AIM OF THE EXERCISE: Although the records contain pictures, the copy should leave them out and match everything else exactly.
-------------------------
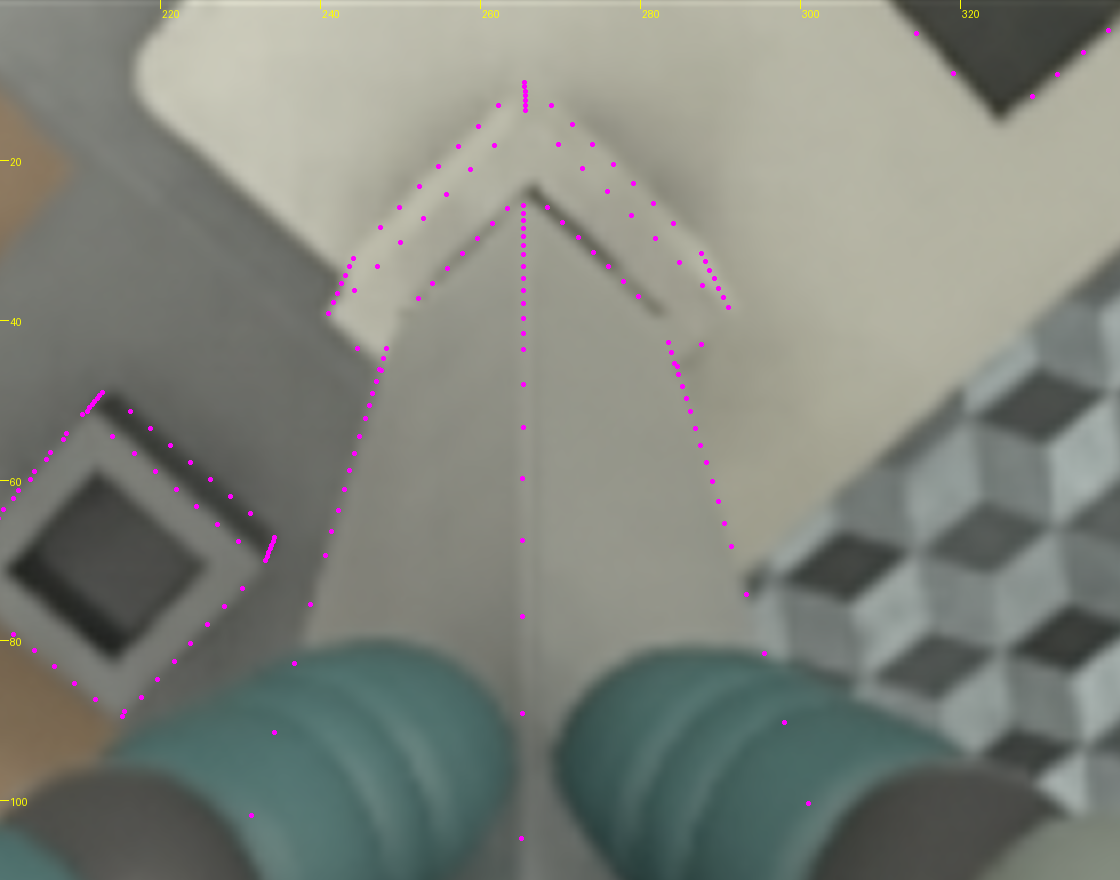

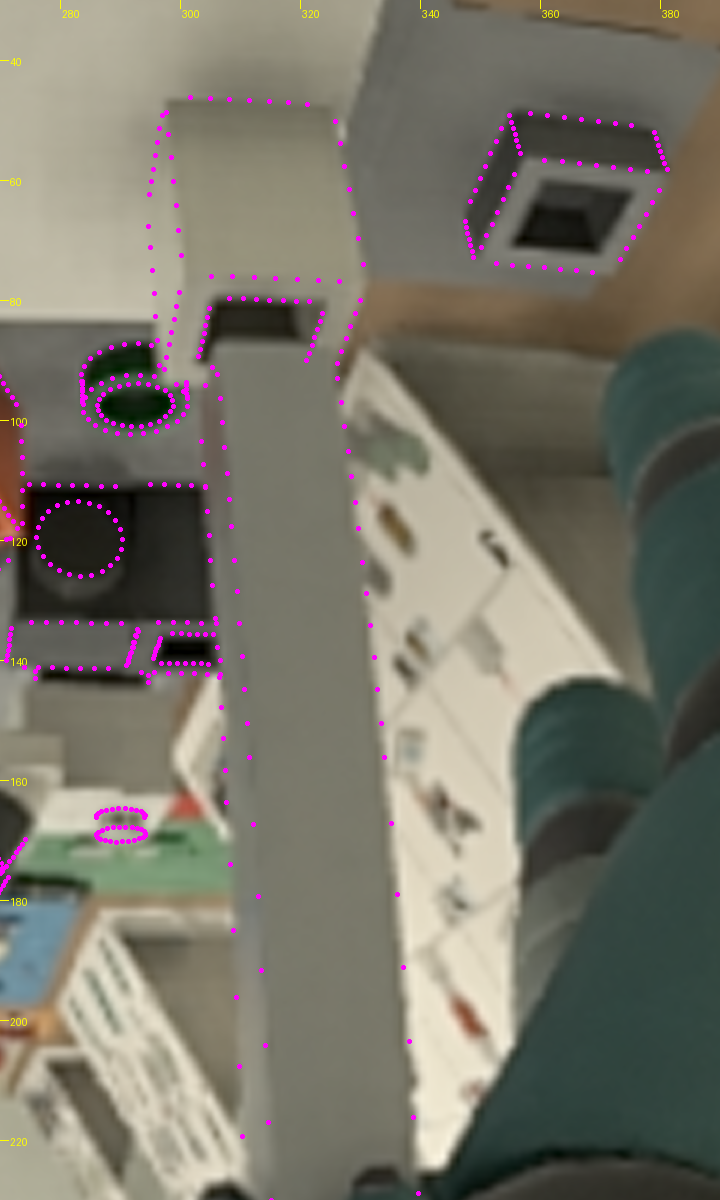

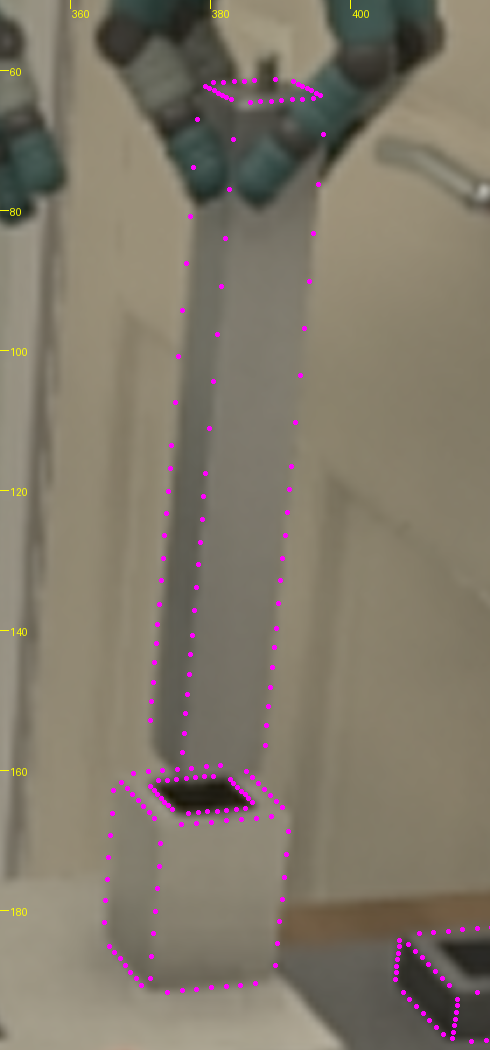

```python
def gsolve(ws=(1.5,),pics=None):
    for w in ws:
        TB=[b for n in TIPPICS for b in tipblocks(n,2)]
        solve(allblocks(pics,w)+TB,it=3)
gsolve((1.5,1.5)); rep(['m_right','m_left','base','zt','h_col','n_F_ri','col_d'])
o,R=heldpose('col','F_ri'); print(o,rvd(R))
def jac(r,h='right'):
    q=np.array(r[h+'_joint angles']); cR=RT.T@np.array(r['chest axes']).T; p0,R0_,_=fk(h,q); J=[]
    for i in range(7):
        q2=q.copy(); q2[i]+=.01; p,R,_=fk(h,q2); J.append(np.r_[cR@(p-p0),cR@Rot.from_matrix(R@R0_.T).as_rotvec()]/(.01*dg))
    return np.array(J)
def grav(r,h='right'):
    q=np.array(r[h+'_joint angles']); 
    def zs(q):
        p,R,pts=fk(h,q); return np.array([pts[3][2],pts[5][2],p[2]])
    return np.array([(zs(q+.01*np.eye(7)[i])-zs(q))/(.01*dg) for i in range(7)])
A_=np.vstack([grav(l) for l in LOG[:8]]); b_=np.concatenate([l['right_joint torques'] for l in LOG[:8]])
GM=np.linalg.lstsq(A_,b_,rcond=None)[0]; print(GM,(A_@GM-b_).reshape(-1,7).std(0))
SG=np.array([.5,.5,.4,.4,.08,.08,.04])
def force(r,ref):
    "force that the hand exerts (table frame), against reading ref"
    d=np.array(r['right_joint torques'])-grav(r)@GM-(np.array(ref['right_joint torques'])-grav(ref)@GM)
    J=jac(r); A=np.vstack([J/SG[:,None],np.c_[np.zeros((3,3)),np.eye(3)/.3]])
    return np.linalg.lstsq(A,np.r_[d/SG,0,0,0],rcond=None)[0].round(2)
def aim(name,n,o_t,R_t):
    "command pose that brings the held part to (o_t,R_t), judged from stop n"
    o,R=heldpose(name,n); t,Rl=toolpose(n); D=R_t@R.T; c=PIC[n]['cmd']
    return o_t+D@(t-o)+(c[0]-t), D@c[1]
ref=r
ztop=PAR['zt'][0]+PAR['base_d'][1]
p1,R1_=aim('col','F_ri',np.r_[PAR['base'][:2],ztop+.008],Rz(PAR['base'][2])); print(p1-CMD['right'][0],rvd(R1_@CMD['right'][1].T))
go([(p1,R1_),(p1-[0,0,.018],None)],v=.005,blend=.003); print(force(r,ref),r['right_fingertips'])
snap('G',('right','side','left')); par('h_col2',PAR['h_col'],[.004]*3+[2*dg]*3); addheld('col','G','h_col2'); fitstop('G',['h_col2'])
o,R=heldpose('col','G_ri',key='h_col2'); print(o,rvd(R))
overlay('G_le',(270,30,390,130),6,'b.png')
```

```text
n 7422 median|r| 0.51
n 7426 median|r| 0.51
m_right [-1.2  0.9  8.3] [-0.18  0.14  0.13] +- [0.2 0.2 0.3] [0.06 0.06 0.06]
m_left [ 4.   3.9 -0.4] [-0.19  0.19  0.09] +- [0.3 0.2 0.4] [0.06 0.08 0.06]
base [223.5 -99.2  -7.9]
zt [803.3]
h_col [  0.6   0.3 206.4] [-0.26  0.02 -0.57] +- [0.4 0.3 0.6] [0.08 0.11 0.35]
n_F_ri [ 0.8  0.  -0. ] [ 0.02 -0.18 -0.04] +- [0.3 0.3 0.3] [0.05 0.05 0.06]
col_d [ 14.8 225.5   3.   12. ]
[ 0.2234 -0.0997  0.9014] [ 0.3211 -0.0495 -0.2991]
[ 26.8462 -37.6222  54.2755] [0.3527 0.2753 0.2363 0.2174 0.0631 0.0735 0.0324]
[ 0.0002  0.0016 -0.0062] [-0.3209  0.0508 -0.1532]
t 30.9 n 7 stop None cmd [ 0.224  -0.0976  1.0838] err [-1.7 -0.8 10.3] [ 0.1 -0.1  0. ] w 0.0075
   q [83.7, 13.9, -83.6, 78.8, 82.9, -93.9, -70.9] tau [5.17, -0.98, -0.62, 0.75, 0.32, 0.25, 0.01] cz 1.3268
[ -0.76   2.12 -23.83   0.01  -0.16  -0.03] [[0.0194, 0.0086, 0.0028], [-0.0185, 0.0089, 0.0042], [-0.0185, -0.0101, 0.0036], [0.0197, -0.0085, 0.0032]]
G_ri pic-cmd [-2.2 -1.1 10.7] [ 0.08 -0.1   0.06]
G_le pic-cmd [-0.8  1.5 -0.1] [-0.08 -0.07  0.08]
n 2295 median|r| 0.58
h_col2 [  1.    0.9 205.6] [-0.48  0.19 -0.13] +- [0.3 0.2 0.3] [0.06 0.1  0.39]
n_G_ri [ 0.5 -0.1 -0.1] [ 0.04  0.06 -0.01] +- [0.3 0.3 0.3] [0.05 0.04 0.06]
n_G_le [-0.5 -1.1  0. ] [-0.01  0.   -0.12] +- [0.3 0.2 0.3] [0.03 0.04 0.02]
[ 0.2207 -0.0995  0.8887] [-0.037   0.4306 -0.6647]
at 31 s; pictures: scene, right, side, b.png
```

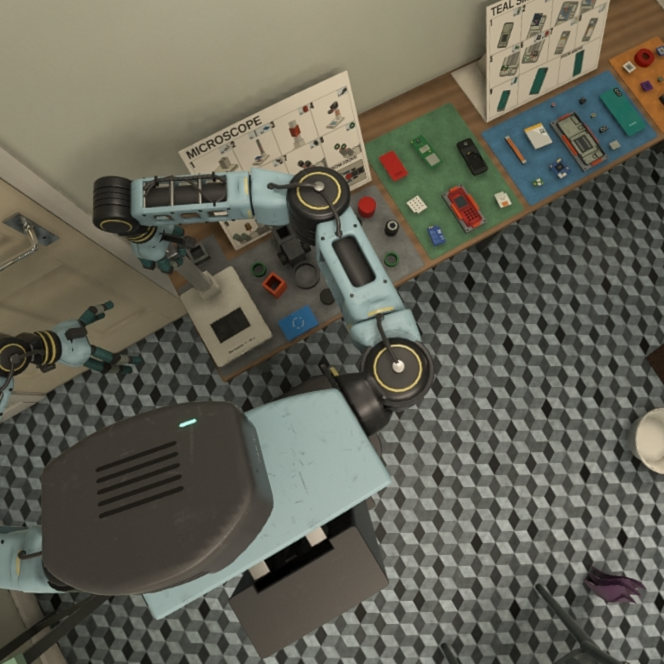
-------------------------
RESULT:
```python
def gsolve(ws=(1.5,),pics=None):
    for w in ws:
        TB=[b for n in TIPPICS for b in tipblocks(n,2)]
        solve(allblocks(pics,w)+TB,it=3)
gsolve((1.5,1.5)); rep(['m_right','m_left','base','zt','h_col','n_F_ri','col_d'])
o,R=heldpose('col','F_ri'); print(o,rvd(R))
def jac(r,h='right'):
    q=np.array(r[h+'_joint angles']); cR=RT.T@np.array(r['chest axes']).T; p0,R0_,_=fk(h,q); J=[]
    for i in range(7):
        q2=q.copy(); q2[i]+=.01; p,R,_=fk(h,q2); J.append(np.r_[cR@(p-p0),cR@Rot.from_matrix(R@R0_.T).as_rotvec()]/(.01*dg))
    return np.array(J)
def grav(r,h='right'):
    q=np.array(r[h+'_joint angles']); 
    def zs(q):
        p,R,pts=fk(h,q); return np.array([pts[3][2],pts[5][2],p[2]])
    return np.array([(zs(q+.01*np.eye(7)[i])-zs(q))/(.01*dg) for i in range(7)])
A_=np.vstack([grav(l) for l in LOG[:8]]); b_=np.concatenate([l['right_joint torques'] for l in LOG[:8]])
GM=np.linalg.lstsq(A_,b_,rcond=None)[0]; print(GM,(A_@GM-b_).reshape(-1,7).std(0))
SG=np.array([.5,.5,.4,.4,.08,.08,.04])
def force(r,ref):
    "force that the hand exerts (table frame), against reading ref"
    d=np.array(r['right_joint torques'])-grav(r)@GM-(np.array(ref['right_joint torques'])-grav(ref)@GM)
    J=jac(r); A=np.vstack([J/SG[:,None],np.c_[np.zeros((3,3)),np.eye(3)/.3]])
    return np.linalg.lstsq(A,np.r_[d/SG,0,0,0],rcond=None)[0].round(2)
def aim(name,n,o_t,R_t):
    "command pose that brings the held part to (o_t,R_t), judged from stop n"
    o,R=heldpose(name,n); t,Rl=toolpose(n); D=R_t@R.T; c=PIC[n]['cmd']
    return o_t+D@(t-o)+(c[0]-t), D@c[1]
ref=r
ztop=PAR['zt'][0]+PAR['base_d'][1]
p1,R1_=aim('col','F_ri',np.r_[PAR['base'][:2],ztop+.008],Rz(PAR['base'][2])); print(p1-CMD['right'][0],rvd(R1_@CMD['right'][1].T))
go([(p1,R1_),(p1-[0,0,.018],None)],v=.005,blend=.003); print(force(r,ref),r['right_fingertips'])
snap('G',('right','side','left')); par('h_col2',PAR['h_col'],[.004]*3+[2*dg]*3); addheld('col','G','h_col2'); fitstop('G',['h_col2'])
o,R=heldpose('col','G_ri',key='h_col2'); print(o,rvd(R))
overlay('G_le',(270,30,390,130),6,'b.png')
```

```text
n 7422 median|r| 0.51
n 7426 median|r| 0.51
m_right [-1.2  0.9  8.3] [-0.18  0.14  0.13] +- [0.2 0.2 0.3] [0.06 0.06 0.06]
m_left [ 4.   3.9 -0.4] [-0.19  0.19  0.09] +- [0.3 0.2 0.4] [0.06 0.08 0.06]
base [223.5 -99.2  -7.9]
zt [803.3]
h_col [  0.6   0.3 206.4] [-0.26  0.02 -0.57] +- [0.4 0.3 0.6] [0.08 0.11 0.35]
n_F_ri [ 0.8  0.  -0. ] [ 0.02 -0.18 -0.04] +- [0.3 0.3 0.3] [0.05 0.05 0.06]
col_d [ 14.8 225.5   3.   12. ]
[ 0.2234 -0.0997  0.9014] [ 0.3211 -0.0495 -0.2991]
[ 26.8462 -37.6222  54.2755] [0.3527 0.2753 0.2363 0.2174 0.0631 0.0735 0.0324]
[ 0.0002  0.0016 -0.0062] [-0.3209  0.0508 -0.1532]
t 30.9 n 7 stop None cmd [ 0.224  -0.0976  1.0838] err [-1.7 -0.8 10.3] [ 0.1 -0.1  0. ] w 0.0075
   q [83.7, 13.9, -83.6, 78.8, 82.9, -93.9, -70.9] tau [5.17, -0.98, -0.62, 0.75, 0.32, 0.25, 0.01] cz 1.3268
[ -0.76   2.12 -23.83   0.01  -0.16  -0.03] [[0.0194, 0.0086, 0.0028], [-0.0185, 0.0089, 0.0042], [-0.0185, -0.0101, 0.0036], [0.0197, -0.0085, 0.0032]]
G_ri pic-cmd [-2.2 -1.1 10.7] [ 0.08 -0.1   0.06]
G_le pic-cmd [-0.8  1.5 -0.1] [-0.08 -0.07  0.08]
n 2295 median|r| 0.58
h_col2 [  1.    0.9 205.6] [-0.48  0.19 -0.13] +- [0.3 0.2 0.3] [0.06 0.1  0.39]
n_G_ri [ 0.5 -0.1 -0.1] [ 0.04  0.06 -0.01] +- [0.3 0.3 0.3] [0.05 0.04 0.06]
n_G_le [-0.5 -1.1  0. ] [-0.01  0.   -0.12] +- [0.3 0.2 0.3] [0.03 0.04 0.02]
[ 0.2207 -0.0995  0.8887] [-0.037   0.4306 -0.6647]
at 31 s; pictures: scene, right, side, b.png
```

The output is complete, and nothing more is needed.